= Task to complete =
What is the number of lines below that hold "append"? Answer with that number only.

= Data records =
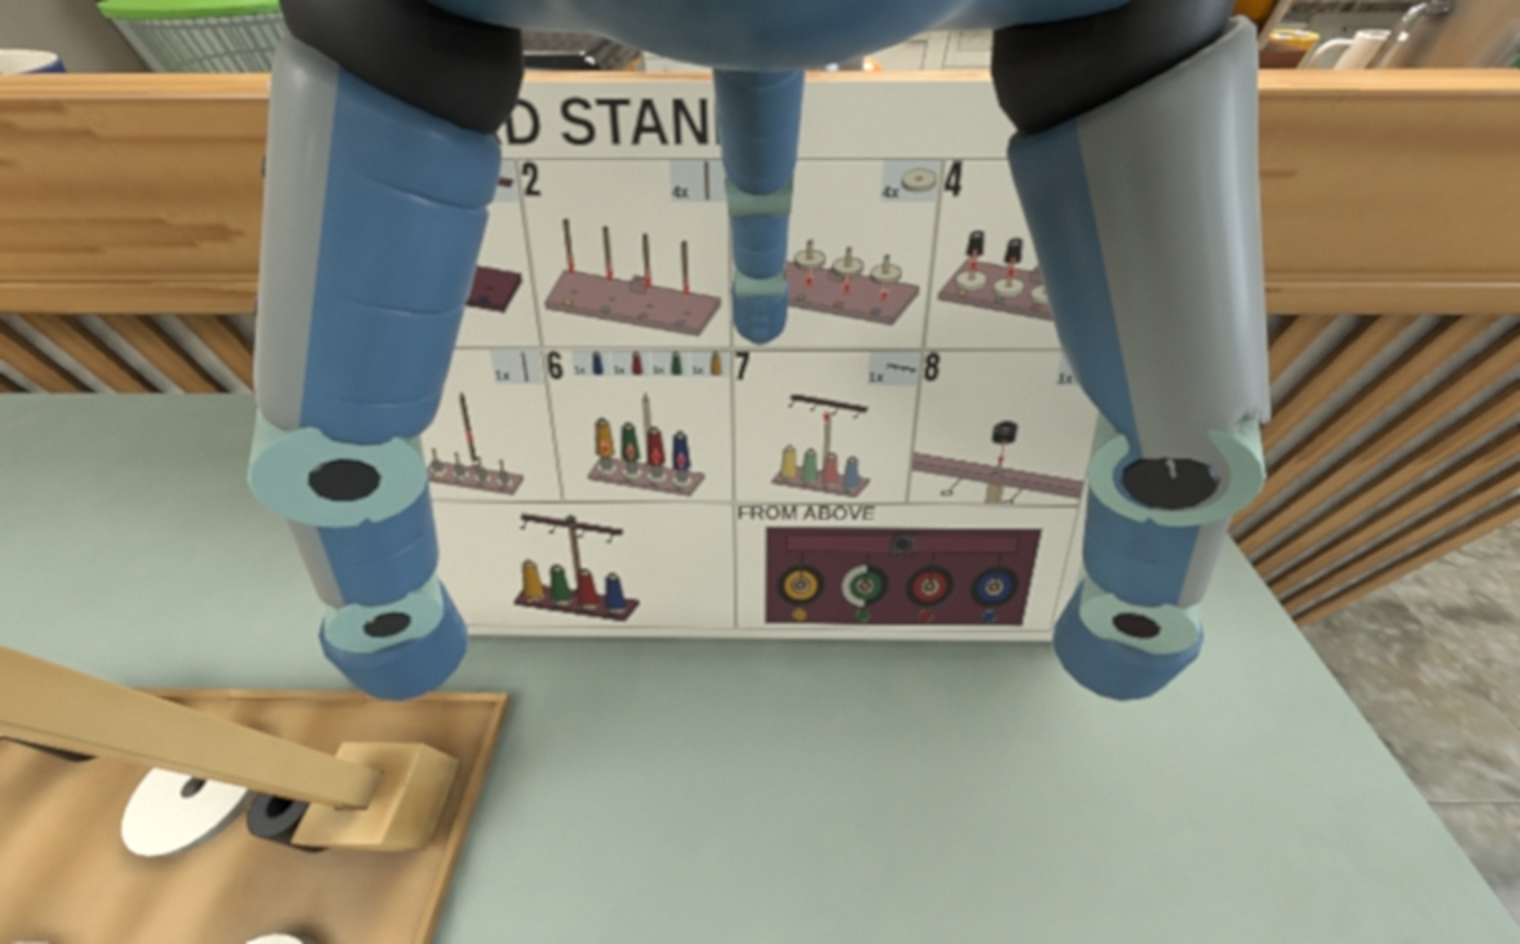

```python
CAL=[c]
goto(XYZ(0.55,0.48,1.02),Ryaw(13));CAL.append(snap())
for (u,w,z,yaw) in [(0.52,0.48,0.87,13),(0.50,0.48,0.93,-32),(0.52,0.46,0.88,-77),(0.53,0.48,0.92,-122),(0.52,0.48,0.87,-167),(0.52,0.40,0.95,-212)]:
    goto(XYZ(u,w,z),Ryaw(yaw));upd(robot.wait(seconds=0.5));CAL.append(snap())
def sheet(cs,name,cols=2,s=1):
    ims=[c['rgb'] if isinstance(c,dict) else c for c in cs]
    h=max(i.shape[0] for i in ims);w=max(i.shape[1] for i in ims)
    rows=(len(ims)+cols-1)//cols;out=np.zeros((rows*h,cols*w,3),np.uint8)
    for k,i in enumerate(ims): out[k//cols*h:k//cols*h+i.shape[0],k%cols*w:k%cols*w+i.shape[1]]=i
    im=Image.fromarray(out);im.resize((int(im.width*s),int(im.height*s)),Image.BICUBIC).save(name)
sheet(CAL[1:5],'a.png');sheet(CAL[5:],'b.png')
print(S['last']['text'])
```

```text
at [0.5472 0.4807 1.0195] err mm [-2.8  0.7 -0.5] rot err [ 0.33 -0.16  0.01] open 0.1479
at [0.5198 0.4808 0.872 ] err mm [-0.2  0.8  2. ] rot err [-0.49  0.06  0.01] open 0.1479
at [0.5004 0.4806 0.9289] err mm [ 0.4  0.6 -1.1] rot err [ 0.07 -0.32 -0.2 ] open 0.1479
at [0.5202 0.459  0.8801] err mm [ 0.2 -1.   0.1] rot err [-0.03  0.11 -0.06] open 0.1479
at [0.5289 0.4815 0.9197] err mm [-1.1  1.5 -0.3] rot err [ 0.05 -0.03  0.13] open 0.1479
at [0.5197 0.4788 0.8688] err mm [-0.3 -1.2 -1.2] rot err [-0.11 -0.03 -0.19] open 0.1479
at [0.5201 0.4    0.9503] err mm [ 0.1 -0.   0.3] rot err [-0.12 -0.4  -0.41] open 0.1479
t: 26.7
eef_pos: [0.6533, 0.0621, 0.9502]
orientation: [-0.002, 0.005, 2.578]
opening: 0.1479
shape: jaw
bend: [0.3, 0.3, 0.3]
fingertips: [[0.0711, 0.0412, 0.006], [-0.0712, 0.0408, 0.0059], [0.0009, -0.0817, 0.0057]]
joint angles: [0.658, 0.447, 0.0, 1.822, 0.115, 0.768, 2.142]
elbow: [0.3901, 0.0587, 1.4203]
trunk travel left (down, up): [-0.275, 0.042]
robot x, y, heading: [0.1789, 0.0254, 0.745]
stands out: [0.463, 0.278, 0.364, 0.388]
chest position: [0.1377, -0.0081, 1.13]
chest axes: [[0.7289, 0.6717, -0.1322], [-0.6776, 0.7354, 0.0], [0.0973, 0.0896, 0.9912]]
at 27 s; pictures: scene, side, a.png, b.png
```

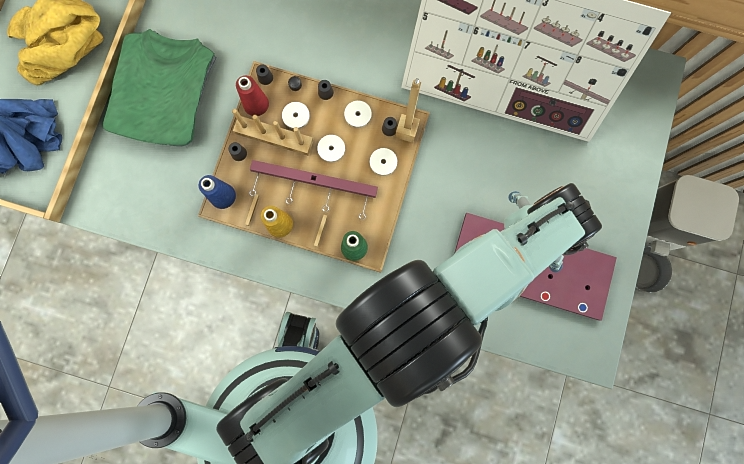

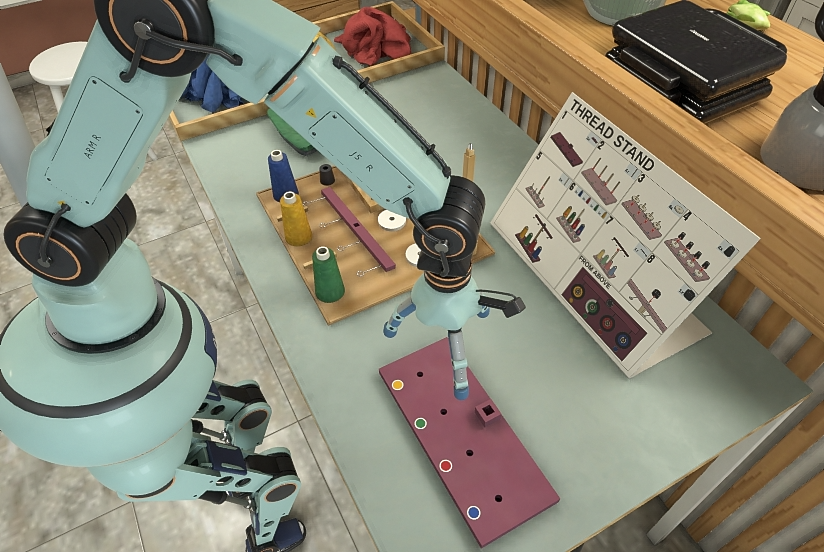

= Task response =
2